So you think I have forgotten that late night,
a long time ago in that scummy place.
On your office couch reading scripts,
While you sat there licking your lips,
I was only 16 years old and scared.
I was lost even though I was prepared,
Like a deer in the headlights I sat so still,
While you pretended that I was perfect.
For the movie with that Napoleon idiot,
short guy with millions, a home in Malibu.
What a miserable little freaky misfit.
I knew that it was too late to meet you,
But I went anyway like all the girls do.
Even though you were old and full of shit,
I was determined to play and outsmart you.
So I sat there and read all of my lines,
like a tangled puppet with lipstick on.
Tight clothes and in my prime,
I turned you on but I was paralyzed,
By a desperate ego and my need for the prize.

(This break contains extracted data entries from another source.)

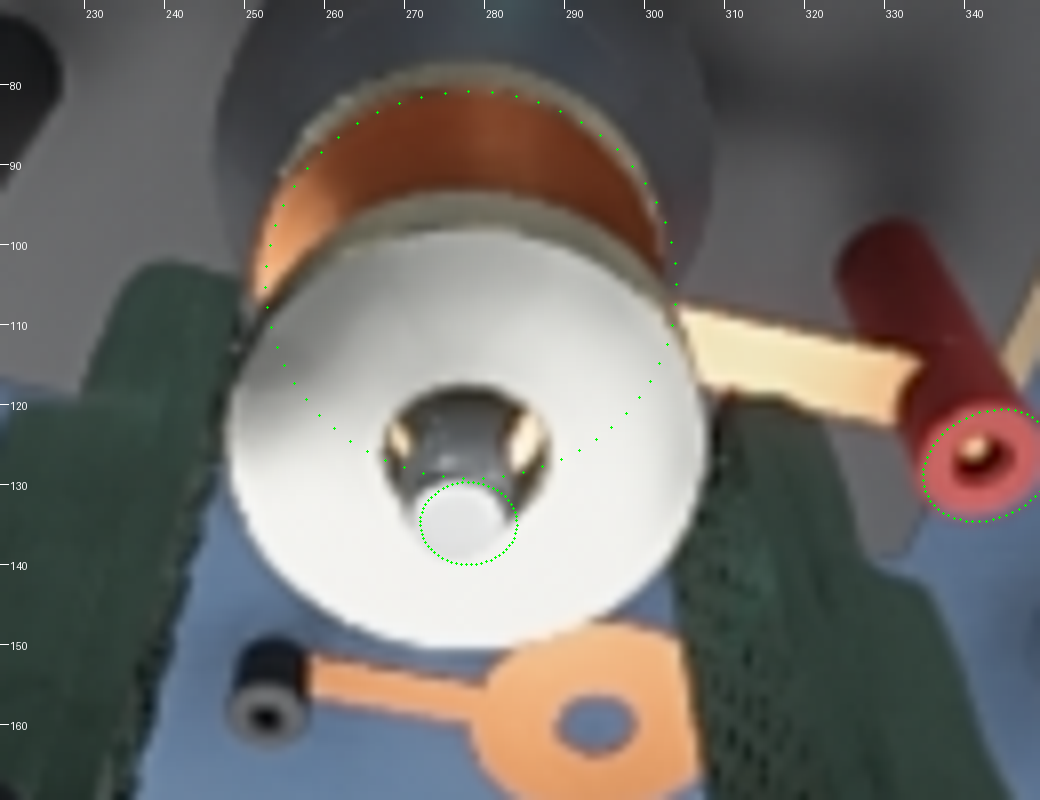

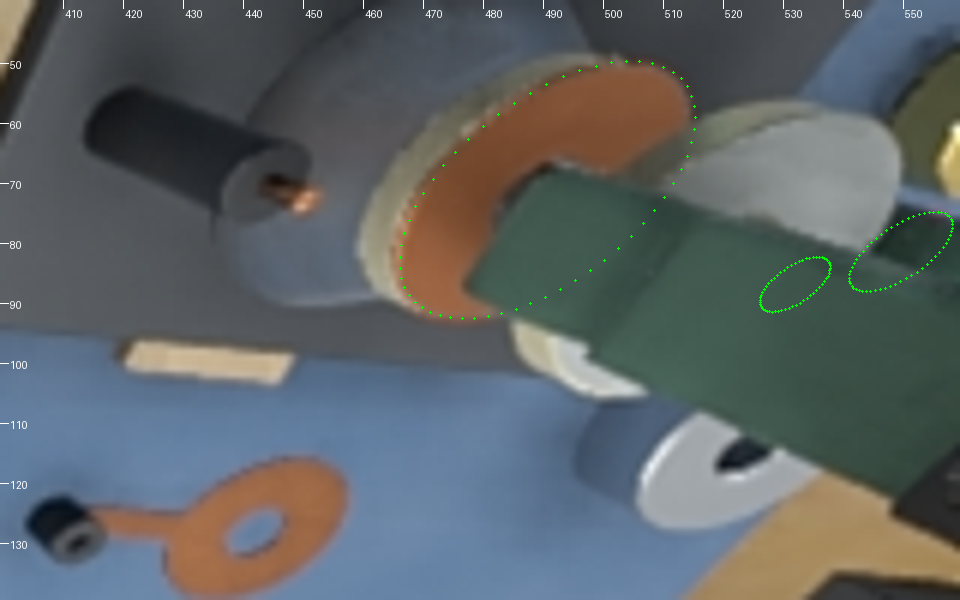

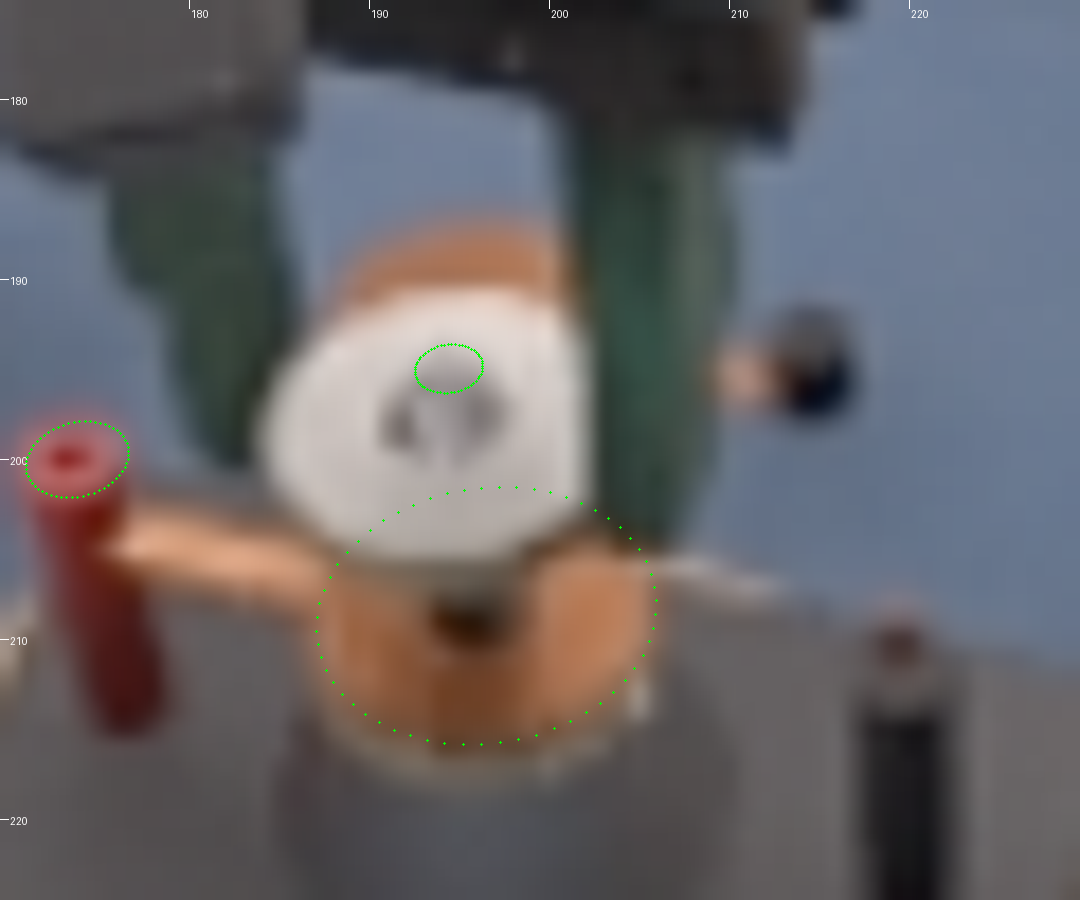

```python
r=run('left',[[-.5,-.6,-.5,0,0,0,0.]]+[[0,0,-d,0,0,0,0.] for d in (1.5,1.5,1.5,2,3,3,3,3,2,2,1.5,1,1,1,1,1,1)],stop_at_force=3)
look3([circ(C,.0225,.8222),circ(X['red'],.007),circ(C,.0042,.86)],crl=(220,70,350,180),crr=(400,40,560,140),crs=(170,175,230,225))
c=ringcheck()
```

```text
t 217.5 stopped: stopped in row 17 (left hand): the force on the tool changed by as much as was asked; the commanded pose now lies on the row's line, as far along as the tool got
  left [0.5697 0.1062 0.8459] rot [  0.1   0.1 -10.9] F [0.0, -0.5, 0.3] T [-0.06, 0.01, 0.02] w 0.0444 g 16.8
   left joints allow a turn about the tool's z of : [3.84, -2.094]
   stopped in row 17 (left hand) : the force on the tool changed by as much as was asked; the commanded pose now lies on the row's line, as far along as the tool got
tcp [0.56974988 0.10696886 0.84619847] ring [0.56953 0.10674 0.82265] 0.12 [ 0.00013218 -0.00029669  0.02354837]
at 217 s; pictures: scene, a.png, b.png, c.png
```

Praying that you would sort of be nice,
But when you weren’t I didn’t think twice.
I let down my long hair and blew out a sigh,
I gave you that look straight in your eyes,
I knew that this could never be paradise.
You would never ever see me twice.
So I stood up with my pissed off starlet pose,
High heels, tight skirt and sheer black panty hose.
I said words that you never wanted to hear,
You never had me or even punctured my soul.
Nothing you had could make me part of your show.
Fucking you would be like killing a baby deer,
You can dream of it until your final years.